Pair Corralation between Tongling Nonferrous and Anhui Huaheng
Assuming the 90 days trading horizon Tongling Nonferrous Metals is expected to generate 0.65 times more return on investment than Anhui Huaheng. However, Tongling Nonferrous Metals is 1.53 times less risky than Anhui Huaheng. It trades about 0.0 of its potential returns per unit of risk. Anhui Huaheng Biotechnology is currently generating about -0.06 per unit of risk. If you would invest 339.00 in Tongling Nonferrous Metals on October 11, 2024 and sell it today you would lose (17.00) from holding Tongling Nonferrous Metals or give up 5.01% of portfolio value over 90 days.
Time Period | 3 Months [change] |
Direction | Moves Together |
Strength | Significant |
Accuracy | 100.0% |
Values | Daily Returns |
Tongling Nonferrous Metals vs. Anhui Huaheng Biotechnology
Performance |
Timeline |
Tongling Nonferrous |
Anhui Huaheng Biotec |
Tongling Nonferrous and Anhui Huaheng Volatility Contrast
Predicted Return Density |
Returns |
Pair Trading with Tongling Nonferrous and Anhui Huaheng
The main advantage of trading using opposite Tongling Nonferrous and Anhui Huaheng positions is that it hedges away some unsystematic risk. Because of two separate transactions, even if Tongling Nonferrous position performs unexpectedly, Anhui Huaheng can make up some of the losses. Pair trading also minimizes risk from directional movements in the market. For example, if an entire industry or sector drops because of unexpected headlines, the short position in Anhui Huaheng will offset losses from the drop in Anhui Huaheng's long position.The idea behind Tongling Nonferrous Metals and Anhui Huaheng Biotechnology pairs trading is to make the combined position market-neutral, meaning the overall market's direction will not affect its win or loss (or potential downside or upside). This can be achieved by designing a pairs trade with two highly correlated stocks or equities that operate in a similar space or sector, making it possible to obtain profits through simple and relatively low-risk investment.
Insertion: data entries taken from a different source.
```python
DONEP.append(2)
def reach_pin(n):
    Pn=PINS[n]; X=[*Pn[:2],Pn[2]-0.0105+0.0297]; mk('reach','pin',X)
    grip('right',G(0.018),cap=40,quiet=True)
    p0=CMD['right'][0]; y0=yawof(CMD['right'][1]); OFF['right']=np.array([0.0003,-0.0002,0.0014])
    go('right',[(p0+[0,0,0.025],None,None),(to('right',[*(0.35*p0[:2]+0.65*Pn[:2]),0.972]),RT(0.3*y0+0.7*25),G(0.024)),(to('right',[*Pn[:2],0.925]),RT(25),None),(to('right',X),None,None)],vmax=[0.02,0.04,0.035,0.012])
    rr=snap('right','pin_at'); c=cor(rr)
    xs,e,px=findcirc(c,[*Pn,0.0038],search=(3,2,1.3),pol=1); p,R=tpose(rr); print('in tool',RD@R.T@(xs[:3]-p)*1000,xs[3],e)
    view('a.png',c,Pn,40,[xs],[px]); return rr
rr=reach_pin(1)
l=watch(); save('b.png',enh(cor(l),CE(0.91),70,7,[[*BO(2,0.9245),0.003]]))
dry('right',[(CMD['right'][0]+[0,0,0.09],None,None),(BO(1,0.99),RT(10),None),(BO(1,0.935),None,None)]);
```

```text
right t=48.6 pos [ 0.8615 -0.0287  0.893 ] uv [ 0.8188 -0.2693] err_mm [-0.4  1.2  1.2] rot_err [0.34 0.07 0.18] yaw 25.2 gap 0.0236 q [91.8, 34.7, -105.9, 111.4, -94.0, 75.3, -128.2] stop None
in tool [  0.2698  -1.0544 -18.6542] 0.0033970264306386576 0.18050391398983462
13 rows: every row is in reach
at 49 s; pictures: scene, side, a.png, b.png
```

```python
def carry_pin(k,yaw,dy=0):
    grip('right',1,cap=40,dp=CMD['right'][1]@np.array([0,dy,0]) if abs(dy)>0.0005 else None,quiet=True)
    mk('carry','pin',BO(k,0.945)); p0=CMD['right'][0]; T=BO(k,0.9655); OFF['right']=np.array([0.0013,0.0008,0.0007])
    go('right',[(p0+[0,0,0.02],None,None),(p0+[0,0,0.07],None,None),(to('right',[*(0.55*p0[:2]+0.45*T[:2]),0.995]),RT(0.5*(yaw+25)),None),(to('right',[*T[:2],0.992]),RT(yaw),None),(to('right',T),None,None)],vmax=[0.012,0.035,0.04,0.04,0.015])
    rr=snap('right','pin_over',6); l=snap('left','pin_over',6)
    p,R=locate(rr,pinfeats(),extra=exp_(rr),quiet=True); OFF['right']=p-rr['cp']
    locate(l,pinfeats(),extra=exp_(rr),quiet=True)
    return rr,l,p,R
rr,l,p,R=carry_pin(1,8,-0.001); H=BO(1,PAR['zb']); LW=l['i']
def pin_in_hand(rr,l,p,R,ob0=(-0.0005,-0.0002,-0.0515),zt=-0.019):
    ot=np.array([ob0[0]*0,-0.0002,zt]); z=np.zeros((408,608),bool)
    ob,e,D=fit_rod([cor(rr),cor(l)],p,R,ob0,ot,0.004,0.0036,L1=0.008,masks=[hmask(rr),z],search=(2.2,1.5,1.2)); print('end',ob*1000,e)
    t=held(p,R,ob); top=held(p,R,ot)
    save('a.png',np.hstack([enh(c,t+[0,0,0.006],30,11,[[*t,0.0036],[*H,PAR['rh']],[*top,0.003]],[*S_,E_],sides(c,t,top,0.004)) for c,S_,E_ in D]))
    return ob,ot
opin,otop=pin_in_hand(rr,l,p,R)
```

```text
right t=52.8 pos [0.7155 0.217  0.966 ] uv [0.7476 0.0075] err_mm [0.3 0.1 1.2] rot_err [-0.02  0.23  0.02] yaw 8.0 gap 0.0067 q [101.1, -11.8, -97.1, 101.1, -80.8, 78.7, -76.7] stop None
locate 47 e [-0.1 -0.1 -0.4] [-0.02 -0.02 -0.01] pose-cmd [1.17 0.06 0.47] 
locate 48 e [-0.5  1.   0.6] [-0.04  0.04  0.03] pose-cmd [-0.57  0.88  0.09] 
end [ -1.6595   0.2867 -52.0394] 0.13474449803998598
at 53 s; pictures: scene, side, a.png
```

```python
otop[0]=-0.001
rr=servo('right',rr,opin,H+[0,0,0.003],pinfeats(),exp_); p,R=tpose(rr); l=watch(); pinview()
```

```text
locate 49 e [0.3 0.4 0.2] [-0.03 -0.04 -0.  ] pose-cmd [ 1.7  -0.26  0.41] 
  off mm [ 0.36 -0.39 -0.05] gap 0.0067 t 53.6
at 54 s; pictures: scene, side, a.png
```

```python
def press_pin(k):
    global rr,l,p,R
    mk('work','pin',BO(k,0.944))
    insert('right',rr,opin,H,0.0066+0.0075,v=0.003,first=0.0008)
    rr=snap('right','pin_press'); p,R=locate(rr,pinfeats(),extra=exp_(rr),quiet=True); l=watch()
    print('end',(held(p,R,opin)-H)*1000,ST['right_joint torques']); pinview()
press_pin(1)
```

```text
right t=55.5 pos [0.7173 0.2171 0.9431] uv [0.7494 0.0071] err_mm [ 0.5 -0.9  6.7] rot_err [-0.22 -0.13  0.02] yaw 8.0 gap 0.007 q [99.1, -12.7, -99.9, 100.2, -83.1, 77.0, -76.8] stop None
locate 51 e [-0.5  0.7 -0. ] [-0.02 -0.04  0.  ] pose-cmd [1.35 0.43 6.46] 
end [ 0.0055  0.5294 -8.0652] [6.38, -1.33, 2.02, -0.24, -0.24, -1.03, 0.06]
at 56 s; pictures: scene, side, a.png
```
Anhui Huaheng vs. Tongling Nonferrous Metals | Anhui Huaheng vs. Chongqing Shunbo Aluminum | Anhui Huaheng vs. Ningbo Fangzheng Automobile | Anhui Huaheng vs. Anhui Jianghuai Automobile |
Check out your portfolio center.Note that this page's information should be used as a complementary analysis to find the right mix of equity instruments to add to your existing portfolios or create a brand new portfolio. You can also try the Price Transformation module to use Price Transformation models to analyze the depth of different equity instruments across global markets.